Quanto custa automatizar com IA: preços reais no Brasil e o que fica fora do orçamento

Resposta curta, para quem veio direto ao ponto: no Brasil, em 2026, uma automação com IA bem delimitada costuma ficar entre R$ 15 mil e R$ 40 mil. Projetos com integração a ERP ou CRM, tratamento de exceções e revisão humana ficam entre R$ 40 mil e R$ 120 mil. Acima disso, você está falando de múltiplos sistemas legados, dados sensíveis e governança, e o valor passa de R$ 120 mil com facilidade.

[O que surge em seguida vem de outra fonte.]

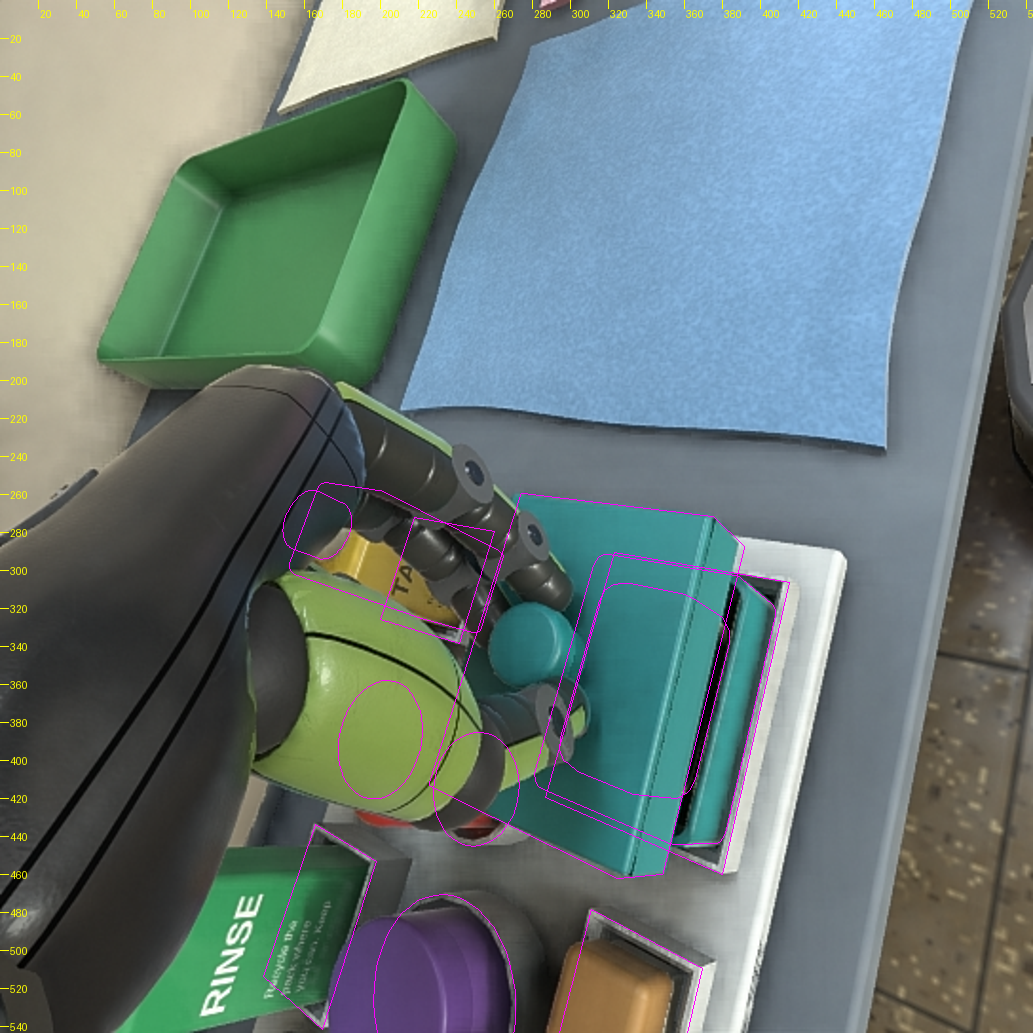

Agora a resposta longa, que é a que interessa. Porque o preço não é o número que decide se esse projeto vai dar certo ou virar prejuízo.

Por que as faixas de preço variam tanto

Se você pedir orçamento para cinco fornecedores, vai receber cinco números muito diferentes para o que parece ser a mesma coisa. Isso não é necessariamente má fé. É que “automação com IA” descreve trabalhos que não se parecem em nada.

Quatro variáveis explicam quase toda a diferença:

  • Quantidade de integrações. Uma automação que vive dentro de uma única ferramenta é barata. Uma que precisa conversar com o seu ERP, o CRM, o banco e uma planilha que só o financeiro entende custa várias vezes mais.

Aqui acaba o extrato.